Manchester United secara resmi mengumumkan pemecatan Ruben Amorim pada Senin pagi, kurang dari 24 jam setelah hasil imbang 1-1 melawan Leeds United. Keputusan tersebut diambil di tengah ketegangan internal klub, terutama usai konferensi pers Amorim yang secara terbuka melontarkan kritik kepada jajaran pimpinan Manchester United dan memicu kontroversi luas.
Hal yang mengejutkan terjadi tak lama setelah pengumuman pemecatan. Amorim, yang baru saja meninggalkan Old Trafford, terlihat muncul di depan kamera dengan senyum santai saat meninggalkan rumahnya di kawasan Cheshire bersama sang istri, Maria Joao Diogo. Momen tersebut dengan cepat menyebar di media dan memantik beragam opini dari publik.

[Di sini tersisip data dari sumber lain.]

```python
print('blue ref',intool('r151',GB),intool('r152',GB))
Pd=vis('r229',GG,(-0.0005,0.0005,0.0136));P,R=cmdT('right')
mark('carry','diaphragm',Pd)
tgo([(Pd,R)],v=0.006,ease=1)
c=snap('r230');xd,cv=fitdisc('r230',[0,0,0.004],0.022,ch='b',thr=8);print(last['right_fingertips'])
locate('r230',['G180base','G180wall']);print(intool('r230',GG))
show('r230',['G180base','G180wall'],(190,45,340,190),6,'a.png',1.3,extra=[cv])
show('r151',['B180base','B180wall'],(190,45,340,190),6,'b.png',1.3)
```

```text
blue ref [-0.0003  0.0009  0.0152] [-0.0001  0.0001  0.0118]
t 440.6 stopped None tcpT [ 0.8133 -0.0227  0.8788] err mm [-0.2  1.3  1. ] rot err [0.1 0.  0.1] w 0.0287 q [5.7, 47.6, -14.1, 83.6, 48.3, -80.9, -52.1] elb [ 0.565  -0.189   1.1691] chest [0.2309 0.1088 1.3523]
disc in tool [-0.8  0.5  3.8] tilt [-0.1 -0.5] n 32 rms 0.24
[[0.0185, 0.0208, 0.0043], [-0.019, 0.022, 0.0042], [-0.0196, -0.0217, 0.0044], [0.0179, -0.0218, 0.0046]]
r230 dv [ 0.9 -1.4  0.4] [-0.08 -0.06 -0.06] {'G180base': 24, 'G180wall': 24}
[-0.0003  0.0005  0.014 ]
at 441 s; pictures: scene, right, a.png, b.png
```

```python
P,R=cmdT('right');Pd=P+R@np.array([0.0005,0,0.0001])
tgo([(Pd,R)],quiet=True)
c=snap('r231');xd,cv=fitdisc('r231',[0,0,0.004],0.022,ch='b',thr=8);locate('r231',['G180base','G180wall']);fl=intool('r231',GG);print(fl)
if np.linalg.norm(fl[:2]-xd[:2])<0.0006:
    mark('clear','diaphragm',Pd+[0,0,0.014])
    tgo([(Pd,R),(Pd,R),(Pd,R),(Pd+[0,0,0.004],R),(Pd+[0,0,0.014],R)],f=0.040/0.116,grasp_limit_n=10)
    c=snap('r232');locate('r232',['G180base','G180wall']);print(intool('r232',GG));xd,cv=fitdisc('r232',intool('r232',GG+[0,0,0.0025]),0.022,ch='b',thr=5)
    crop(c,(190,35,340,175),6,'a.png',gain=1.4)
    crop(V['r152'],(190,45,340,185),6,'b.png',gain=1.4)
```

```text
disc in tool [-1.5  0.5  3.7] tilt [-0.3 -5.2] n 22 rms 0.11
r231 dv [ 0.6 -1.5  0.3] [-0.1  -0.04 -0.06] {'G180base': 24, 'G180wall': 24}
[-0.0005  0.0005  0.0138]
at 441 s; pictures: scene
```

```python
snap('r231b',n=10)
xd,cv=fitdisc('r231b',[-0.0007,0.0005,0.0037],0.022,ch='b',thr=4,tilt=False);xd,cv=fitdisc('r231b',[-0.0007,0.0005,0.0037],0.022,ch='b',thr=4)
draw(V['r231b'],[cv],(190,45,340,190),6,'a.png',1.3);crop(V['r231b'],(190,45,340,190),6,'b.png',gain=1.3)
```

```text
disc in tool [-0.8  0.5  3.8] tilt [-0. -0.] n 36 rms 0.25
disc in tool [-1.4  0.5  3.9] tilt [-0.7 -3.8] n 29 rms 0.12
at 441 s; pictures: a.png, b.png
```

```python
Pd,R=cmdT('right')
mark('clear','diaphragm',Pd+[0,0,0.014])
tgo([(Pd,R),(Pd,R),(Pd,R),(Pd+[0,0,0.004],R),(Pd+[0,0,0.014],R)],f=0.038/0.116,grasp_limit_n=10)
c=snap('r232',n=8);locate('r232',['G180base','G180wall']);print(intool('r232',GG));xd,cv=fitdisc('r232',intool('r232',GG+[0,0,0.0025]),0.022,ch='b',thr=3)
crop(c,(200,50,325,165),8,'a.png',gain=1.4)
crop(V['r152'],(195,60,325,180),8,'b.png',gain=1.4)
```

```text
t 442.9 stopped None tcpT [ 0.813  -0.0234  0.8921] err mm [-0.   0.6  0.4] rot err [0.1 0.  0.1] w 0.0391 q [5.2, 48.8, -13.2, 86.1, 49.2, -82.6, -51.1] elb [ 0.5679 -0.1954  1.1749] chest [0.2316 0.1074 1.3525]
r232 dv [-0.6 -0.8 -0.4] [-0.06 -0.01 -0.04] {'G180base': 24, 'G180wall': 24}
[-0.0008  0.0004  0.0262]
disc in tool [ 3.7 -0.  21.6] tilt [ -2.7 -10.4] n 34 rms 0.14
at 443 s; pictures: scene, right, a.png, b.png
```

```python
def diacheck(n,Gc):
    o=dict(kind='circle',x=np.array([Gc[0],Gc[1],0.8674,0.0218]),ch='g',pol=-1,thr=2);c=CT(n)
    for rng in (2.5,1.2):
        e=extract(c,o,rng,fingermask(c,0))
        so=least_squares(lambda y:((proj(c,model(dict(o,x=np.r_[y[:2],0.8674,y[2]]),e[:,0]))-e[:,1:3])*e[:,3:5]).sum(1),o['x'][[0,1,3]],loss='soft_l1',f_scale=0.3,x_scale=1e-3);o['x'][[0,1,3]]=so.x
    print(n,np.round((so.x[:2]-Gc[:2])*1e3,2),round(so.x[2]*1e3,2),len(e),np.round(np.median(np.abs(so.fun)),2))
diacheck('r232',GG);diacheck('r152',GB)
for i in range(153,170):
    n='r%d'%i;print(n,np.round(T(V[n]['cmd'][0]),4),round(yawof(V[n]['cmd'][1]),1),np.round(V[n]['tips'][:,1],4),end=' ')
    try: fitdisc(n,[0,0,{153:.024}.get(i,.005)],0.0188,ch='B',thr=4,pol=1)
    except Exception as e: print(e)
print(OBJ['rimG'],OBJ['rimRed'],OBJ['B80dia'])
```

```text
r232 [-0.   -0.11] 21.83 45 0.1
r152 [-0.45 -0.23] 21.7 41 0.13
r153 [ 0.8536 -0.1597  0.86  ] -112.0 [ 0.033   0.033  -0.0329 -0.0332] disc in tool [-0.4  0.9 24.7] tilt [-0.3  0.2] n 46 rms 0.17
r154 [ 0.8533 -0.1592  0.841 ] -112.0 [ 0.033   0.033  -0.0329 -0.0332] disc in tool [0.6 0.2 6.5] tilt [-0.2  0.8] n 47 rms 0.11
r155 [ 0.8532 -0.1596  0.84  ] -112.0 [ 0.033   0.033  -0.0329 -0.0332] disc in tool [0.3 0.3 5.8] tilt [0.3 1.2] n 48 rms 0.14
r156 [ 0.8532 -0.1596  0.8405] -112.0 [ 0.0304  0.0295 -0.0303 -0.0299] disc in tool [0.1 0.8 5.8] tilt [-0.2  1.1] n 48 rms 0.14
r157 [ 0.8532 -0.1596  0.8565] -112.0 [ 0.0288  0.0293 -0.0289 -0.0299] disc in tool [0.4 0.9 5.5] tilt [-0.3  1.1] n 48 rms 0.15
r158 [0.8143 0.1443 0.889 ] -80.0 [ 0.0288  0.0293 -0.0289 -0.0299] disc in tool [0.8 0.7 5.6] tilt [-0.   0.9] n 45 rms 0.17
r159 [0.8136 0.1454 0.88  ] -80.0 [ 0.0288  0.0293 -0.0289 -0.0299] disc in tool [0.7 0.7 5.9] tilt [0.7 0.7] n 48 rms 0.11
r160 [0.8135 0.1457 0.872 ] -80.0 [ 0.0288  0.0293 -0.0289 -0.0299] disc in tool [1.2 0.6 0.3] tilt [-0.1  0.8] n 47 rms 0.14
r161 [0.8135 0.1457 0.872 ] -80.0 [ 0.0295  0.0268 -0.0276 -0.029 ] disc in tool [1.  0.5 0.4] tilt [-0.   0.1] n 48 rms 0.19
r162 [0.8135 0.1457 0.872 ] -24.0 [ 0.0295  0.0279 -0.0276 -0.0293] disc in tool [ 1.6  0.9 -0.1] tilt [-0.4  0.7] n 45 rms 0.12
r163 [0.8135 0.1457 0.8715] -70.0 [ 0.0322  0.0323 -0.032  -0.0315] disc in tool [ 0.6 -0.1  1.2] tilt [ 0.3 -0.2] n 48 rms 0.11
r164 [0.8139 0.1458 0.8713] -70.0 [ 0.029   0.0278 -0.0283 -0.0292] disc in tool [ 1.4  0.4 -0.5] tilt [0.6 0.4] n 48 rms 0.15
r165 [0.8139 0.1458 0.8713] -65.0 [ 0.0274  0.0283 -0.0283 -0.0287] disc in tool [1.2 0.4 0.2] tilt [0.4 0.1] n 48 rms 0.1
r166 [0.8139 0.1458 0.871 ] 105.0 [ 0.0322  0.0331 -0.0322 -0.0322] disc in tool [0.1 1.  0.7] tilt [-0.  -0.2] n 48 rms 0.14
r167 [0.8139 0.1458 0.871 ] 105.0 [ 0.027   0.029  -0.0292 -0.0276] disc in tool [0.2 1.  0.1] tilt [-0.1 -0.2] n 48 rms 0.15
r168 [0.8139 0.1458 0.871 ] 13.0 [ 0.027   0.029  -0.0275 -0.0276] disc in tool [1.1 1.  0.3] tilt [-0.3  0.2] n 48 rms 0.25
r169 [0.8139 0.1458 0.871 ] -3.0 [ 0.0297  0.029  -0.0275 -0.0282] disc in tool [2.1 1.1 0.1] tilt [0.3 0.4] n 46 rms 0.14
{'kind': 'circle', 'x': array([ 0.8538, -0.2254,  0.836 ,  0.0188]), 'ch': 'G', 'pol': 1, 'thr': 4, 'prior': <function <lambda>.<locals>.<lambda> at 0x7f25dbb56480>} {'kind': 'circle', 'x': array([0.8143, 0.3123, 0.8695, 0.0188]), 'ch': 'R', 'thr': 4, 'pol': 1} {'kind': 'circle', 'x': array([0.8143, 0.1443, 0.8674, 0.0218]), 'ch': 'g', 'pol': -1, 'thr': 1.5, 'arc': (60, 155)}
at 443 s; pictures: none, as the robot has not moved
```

Di tengah hujan salju, pelatih asal Portugal itu tampak tetap tenang dan bahkan ceria, meski baru saja kehilangan pekerjaan yang disebut-sebut sebagai impian kariernya. Amorim dilaporkan keluar rumah untuk berjalan-jalan santai dan menyapa para fotografer dengan ramah. Sikap tersebut dinilai tak biasa bagi seorang manajer yang baru saja mengalami kemunduran besar dalam karier kepelatihannya.
Dalam pernyataan resminya, Manchester United mengonfirmasi kepergian Amorim setelah 14 bulan menjabat sebagai pelatih kepala. Pihak klub menegaskan Amorim sempat membawa tim melaju ke final Liga Europa di Bilbao. Namun, kegagalan finis lebih baik dari posisi keenam di Liga Primer membuat manajemen mengambil langkah perubahan demi mengejar target tertinggi klub.
Ruben Amorim didatangkan dari Sporting Lisbon pada November 2024 dengan ekspektasi tinggi. Sayangnya, ia dinilai gagal memenuhi harapan di Old Trafford. Manchester United menjalani salah satu musim terburuk dalam 51 tahun terakhir di bawah kepemimpinannya, serta menelan kekalahan dari Tottenham Hotspur di final Liga Europa, yang semakin memperberat tekanannya.
Catatan statistik di Liga Primer juga memperburuk posisi Amorim. Ia mencatatkan persentase kemenangan terendah dalam sejarah Manchester United sebagai manajer, yakni hanya 32 persen. Selain itu, tim asuhannya kebobolan rata-rata 1,53 gol per pertandingan dan hanya mencatatkan 15 persen clean sheet selama masa kepelatihannya.